I miss his little baby stink head. The next time we might see them is if they are able to fly out for the "event". Did you know that out of 800+ pictures there are none of me and him. Yep, that's right, I didn't even think to have someone take our picture.
Tim and I have talked more and more about our options. Everytime I think I know what I want another option comes up.
For a couple of minutes I concidered moving the date up from March '10 to March '09. That was a fun hour.
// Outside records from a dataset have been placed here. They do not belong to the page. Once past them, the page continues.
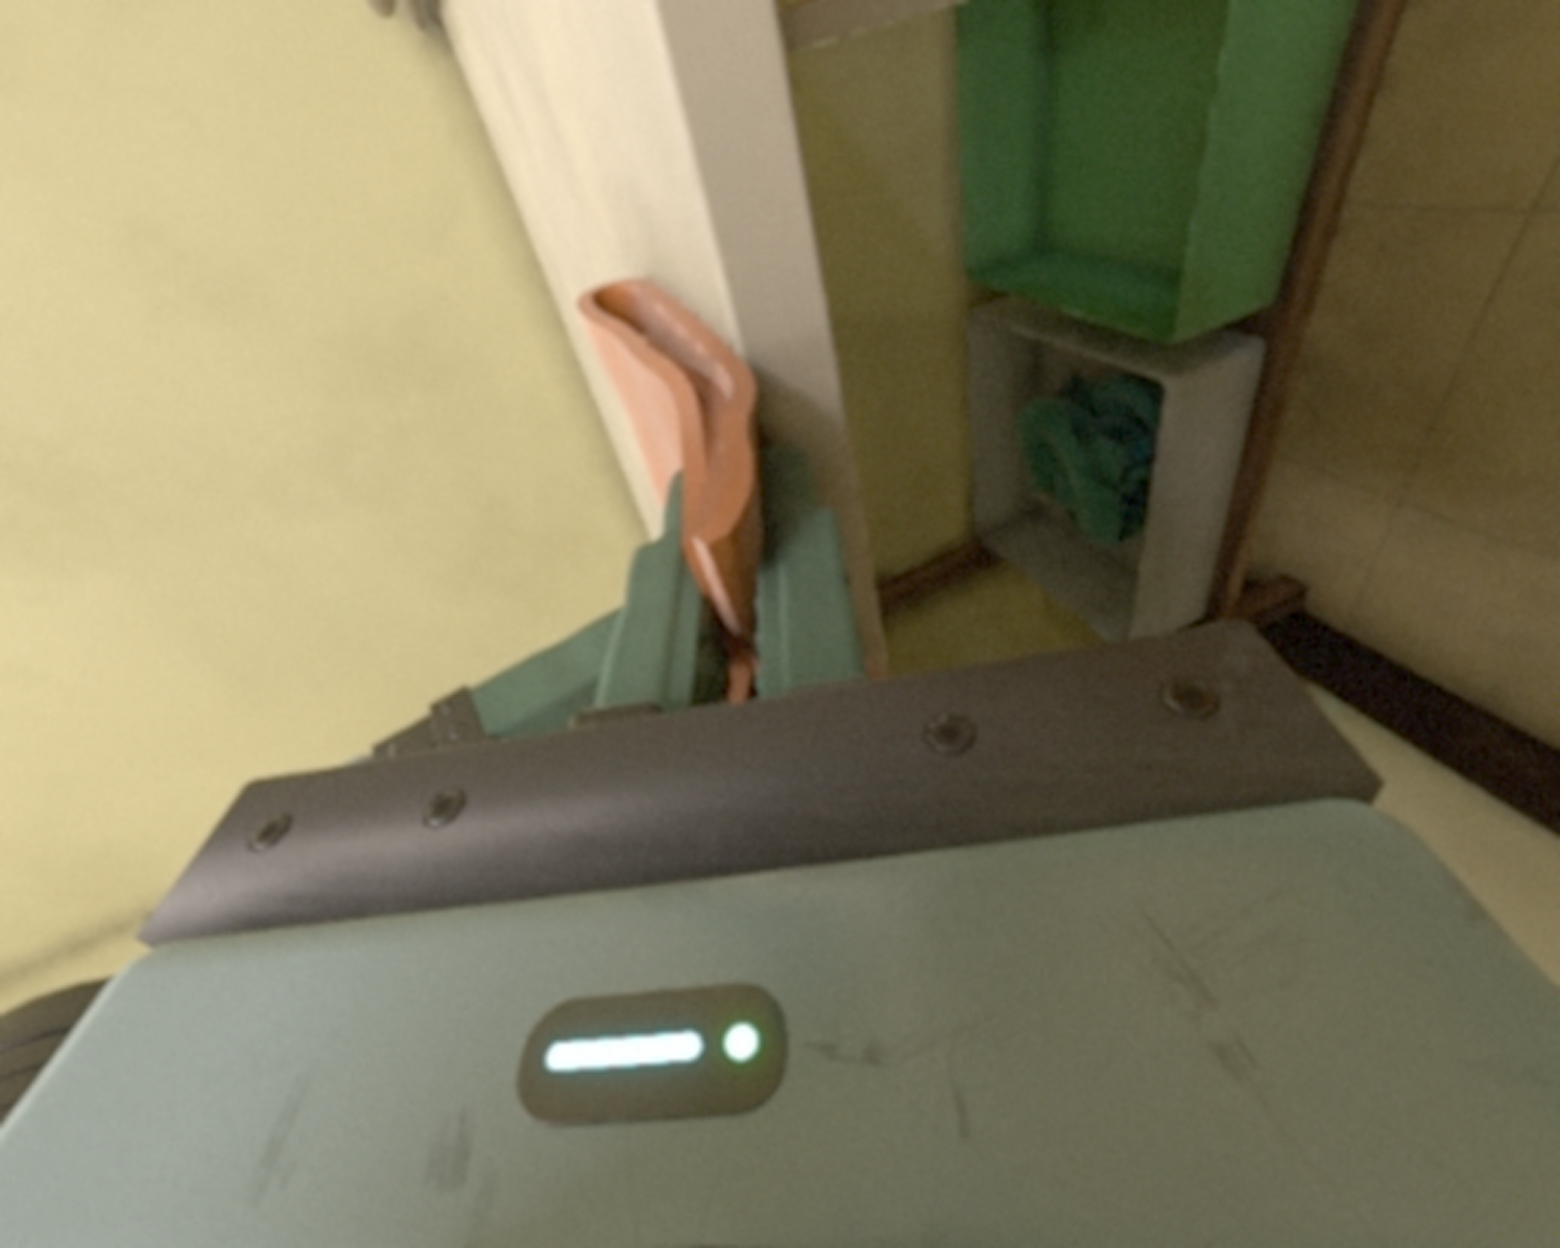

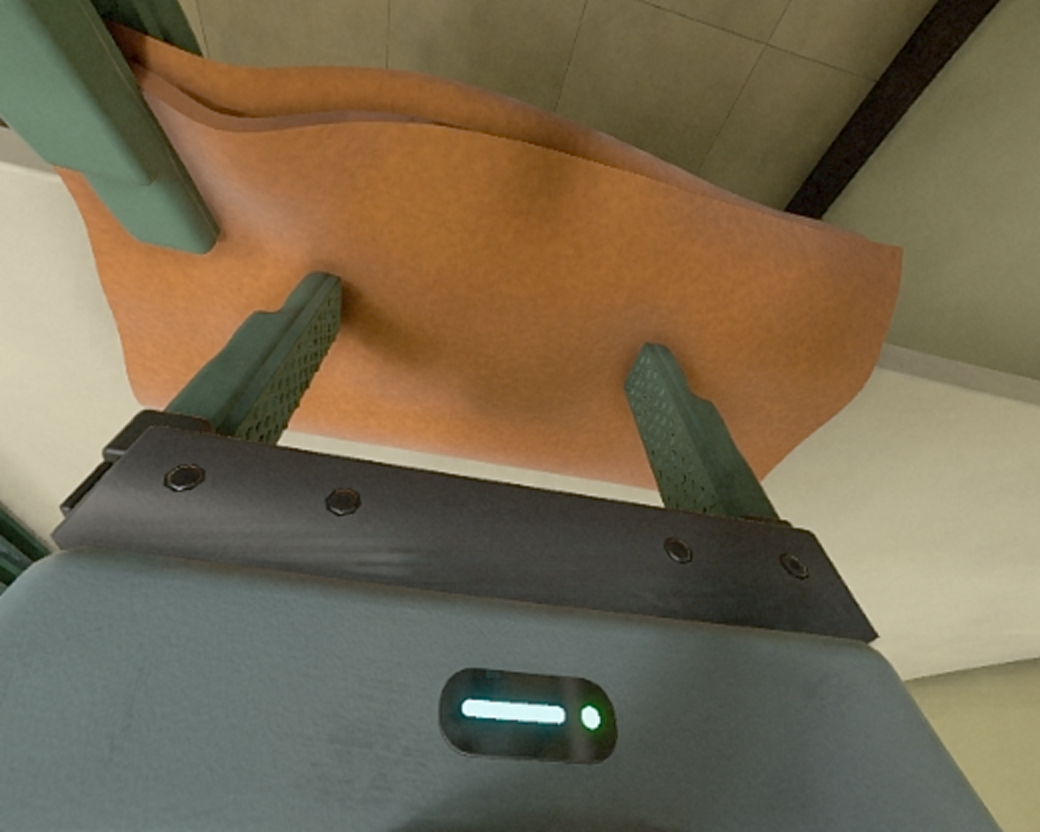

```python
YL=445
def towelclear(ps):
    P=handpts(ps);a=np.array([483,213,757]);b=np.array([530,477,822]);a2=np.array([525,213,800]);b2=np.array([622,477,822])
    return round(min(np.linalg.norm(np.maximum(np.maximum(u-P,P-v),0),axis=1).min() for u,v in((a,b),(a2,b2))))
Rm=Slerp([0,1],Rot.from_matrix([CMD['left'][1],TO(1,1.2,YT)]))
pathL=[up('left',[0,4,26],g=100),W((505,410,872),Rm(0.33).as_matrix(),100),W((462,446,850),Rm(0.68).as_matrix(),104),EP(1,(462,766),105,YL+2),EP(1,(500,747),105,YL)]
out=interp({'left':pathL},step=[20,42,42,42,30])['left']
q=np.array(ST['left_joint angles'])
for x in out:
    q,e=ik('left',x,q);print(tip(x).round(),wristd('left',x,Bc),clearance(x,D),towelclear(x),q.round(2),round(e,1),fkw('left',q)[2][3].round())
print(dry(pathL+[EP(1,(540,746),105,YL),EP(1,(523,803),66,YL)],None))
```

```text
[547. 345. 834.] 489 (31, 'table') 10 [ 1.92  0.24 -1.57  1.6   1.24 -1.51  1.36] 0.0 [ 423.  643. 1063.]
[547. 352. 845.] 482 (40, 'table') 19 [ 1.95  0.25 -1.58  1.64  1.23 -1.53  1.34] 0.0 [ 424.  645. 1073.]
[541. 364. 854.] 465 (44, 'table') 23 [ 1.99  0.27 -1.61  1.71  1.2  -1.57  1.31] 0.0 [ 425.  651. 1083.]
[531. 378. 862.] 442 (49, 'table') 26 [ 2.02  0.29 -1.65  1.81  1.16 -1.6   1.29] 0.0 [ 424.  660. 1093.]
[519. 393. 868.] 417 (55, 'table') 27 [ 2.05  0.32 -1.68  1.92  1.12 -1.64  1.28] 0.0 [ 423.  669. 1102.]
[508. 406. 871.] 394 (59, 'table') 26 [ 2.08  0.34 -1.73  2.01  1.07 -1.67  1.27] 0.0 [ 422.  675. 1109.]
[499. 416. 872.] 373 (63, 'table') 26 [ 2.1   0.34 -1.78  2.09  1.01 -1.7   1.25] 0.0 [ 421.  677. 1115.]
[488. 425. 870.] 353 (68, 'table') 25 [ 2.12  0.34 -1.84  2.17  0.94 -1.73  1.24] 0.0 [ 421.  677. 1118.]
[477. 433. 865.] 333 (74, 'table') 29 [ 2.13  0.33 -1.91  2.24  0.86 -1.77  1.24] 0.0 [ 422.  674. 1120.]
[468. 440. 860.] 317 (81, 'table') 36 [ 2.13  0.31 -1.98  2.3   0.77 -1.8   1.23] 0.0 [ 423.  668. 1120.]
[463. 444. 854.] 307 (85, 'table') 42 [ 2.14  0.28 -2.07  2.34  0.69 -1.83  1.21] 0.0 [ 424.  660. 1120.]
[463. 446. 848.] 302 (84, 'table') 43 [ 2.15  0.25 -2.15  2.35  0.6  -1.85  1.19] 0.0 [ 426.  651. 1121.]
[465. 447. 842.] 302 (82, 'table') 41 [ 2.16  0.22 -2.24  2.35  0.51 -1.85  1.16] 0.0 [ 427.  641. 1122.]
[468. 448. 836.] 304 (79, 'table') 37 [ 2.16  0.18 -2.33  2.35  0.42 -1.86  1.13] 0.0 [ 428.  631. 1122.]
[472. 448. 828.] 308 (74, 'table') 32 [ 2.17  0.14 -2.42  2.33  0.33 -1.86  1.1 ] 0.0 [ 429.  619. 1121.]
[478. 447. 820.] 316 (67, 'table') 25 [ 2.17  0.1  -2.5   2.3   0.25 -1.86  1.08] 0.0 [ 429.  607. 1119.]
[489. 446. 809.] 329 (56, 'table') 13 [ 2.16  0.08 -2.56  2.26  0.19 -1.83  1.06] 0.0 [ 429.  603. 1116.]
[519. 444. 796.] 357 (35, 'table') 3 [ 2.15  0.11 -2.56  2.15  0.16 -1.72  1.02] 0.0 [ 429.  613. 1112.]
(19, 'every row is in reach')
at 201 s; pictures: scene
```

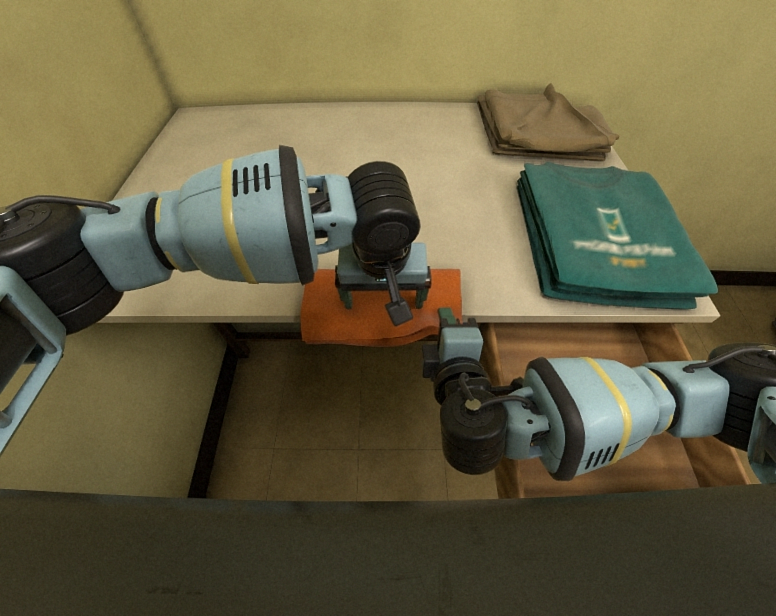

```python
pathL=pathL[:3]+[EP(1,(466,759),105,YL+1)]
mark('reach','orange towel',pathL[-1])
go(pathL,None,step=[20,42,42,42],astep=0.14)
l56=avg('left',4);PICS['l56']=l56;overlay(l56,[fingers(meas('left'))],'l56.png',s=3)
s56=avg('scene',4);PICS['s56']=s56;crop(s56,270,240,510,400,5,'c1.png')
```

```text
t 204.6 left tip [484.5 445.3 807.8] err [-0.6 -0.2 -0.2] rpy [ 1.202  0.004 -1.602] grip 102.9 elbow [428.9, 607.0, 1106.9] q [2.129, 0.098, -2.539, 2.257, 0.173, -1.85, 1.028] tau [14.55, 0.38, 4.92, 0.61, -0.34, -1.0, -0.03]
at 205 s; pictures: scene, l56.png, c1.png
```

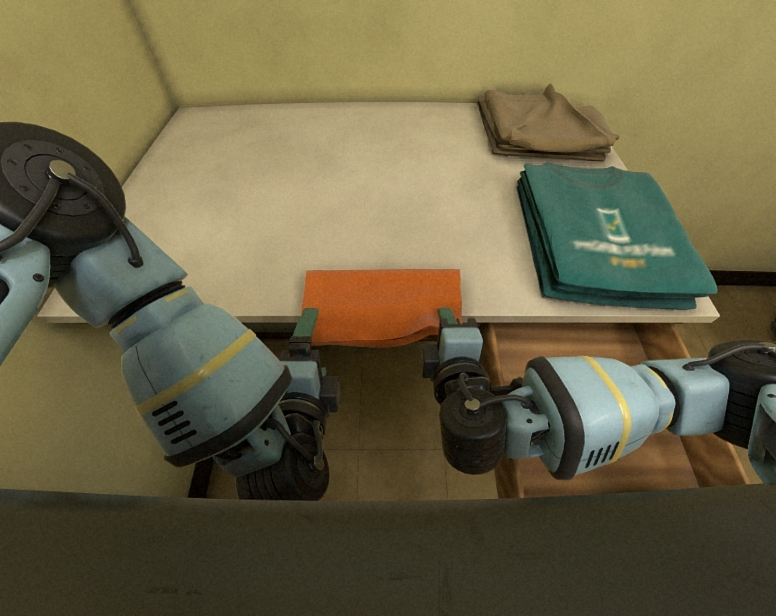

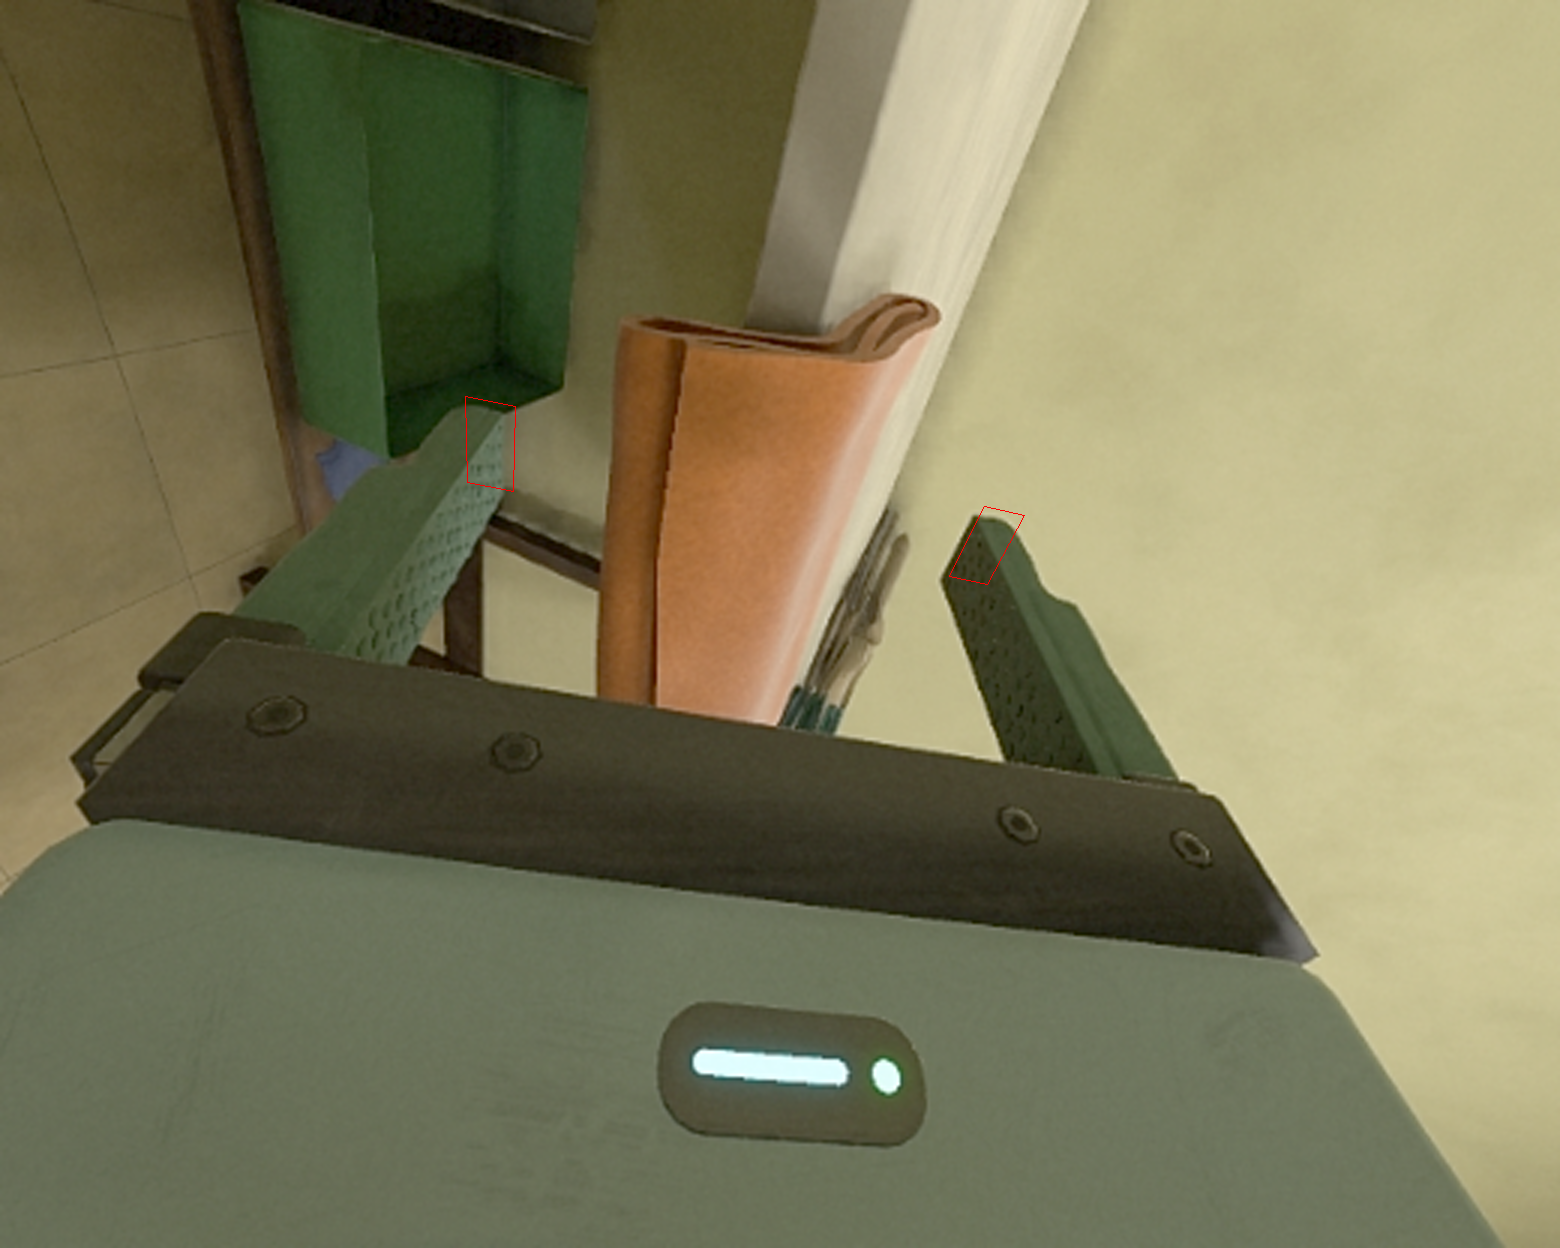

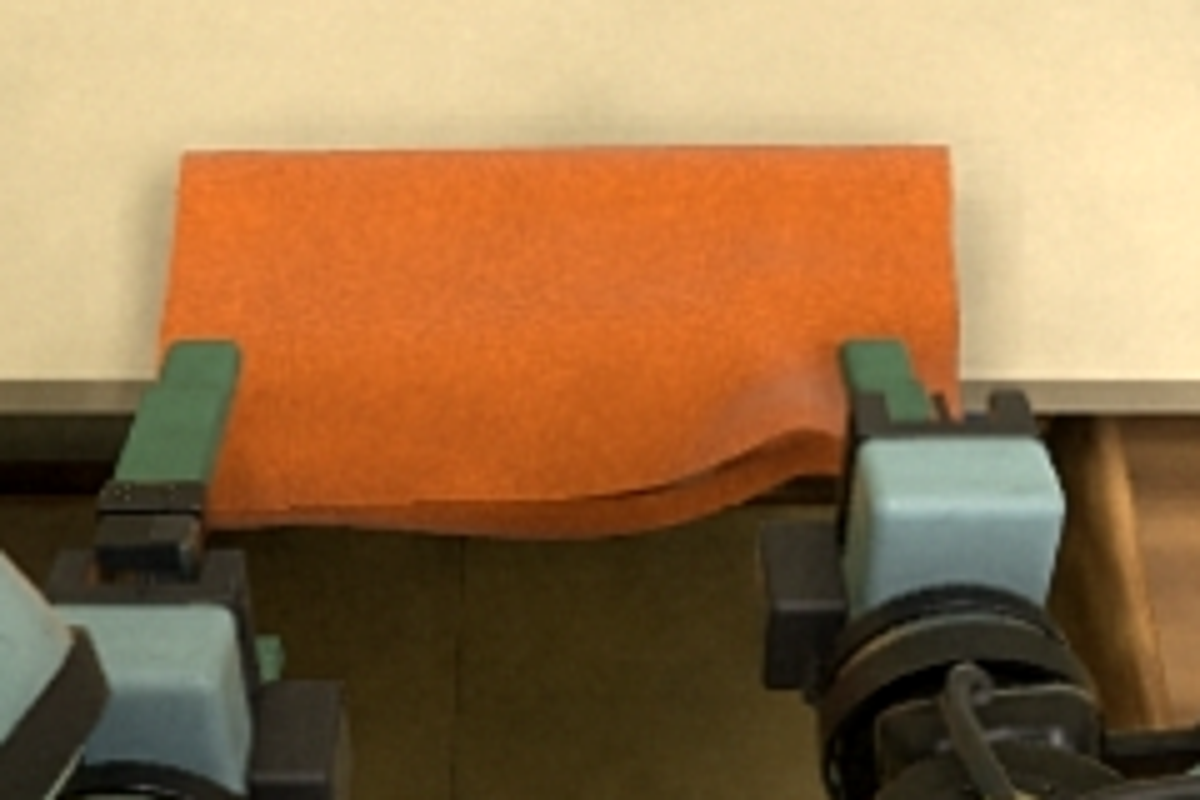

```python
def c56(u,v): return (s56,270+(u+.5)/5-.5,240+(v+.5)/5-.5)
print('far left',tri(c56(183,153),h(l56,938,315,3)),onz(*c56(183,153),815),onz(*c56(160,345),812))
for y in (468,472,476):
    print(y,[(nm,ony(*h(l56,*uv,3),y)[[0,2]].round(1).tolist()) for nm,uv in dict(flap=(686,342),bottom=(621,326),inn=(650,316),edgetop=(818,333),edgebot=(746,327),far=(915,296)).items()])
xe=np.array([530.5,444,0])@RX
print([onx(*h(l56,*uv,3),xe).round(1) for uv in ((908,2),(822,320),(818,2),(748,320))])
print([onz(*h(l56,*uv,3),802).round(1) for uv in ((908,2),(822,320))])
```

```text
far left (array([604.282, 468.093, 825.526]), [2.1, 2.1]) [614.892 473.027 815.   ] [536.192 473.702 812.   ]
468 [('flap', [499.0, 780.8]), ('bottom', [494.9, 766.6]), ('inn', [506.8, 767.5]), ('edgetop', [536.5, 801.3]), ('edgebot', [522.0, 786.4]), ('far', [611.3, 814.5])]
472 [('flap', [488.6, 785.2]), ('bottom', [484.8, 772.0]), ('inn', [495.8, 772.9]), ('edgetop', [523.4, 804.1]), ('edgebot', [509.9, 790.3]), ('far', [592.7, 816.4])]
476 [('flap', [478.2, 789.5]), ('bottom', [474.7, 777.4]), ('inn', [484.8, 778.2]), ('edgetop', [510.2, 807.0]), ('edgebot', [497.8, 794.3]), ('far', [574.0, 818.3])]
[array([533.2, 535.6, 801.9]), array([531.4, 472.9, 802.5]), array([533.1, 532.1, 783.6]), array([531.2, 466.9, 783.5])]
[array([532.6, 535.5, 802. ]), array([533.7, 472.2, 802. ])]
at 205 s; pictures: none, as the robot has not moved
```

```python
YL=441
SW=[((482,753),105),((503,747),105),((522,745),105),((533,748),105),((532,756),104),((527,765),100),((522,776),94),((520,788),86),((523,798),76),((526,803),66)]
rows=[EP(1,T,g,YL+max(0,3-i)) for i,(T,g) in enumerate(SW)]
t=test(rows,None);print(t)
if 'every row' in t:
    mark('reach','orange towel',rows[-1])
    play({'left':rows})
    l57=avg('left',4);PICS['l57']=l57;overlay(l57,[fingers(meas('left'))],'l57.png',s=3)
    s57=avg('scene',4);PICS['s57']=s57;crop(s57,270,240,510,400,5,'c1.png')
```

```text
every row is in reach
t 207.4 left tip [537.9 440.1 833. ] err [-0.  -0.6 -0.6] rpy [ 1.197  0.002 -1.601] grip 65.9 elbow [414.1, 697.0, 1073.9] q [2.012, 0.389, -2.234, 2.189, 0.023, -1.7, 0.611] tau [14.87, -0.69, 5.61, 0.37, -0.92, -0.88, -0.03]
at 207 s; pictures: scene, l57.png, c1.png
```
Right now the options are:
Have the ceremony at the Wright House in the morning then have the reception that evening at either my backyard, his backyard or possibly Sky's backyard
Have a morning ceremony and evening reception at mine, his or his sister's backyard
Elope. Just get married wherever we plan to have our honeymoon

Crazy. It's official.
Did you know that Mother's Cookies are went out of business, that means no more pink and white frosted animal crackers.
"kimokio31: Cookies
kimokio31: i had to say goodbye to a cookie
erasabledinasour: yes
kimokio31: these are now offically sad times"
Guest list's are still being typed up, the general budget is 5-10k and the theme is still being worked on. You know insanity has hit when I think about a vintage circus theme for the reception. Go with it, it could be interesting.
Well don't worry your little pretty heads because I have others. Geez.
Tim is going to build a dance floor so bring your dancing shoes because I better not be the only one out there.
- Mood:awake

I let Tim's mom borrow my telephoto lens while she was on vacation. It's been two weeks I haven't gotten it back yet.
I haven't done a thing for my blog. Everytime Tim has time I don't have interest. That's me.
Tim and I discussed wedding plans. I told him I was thinking about eloping. It is now officially an option.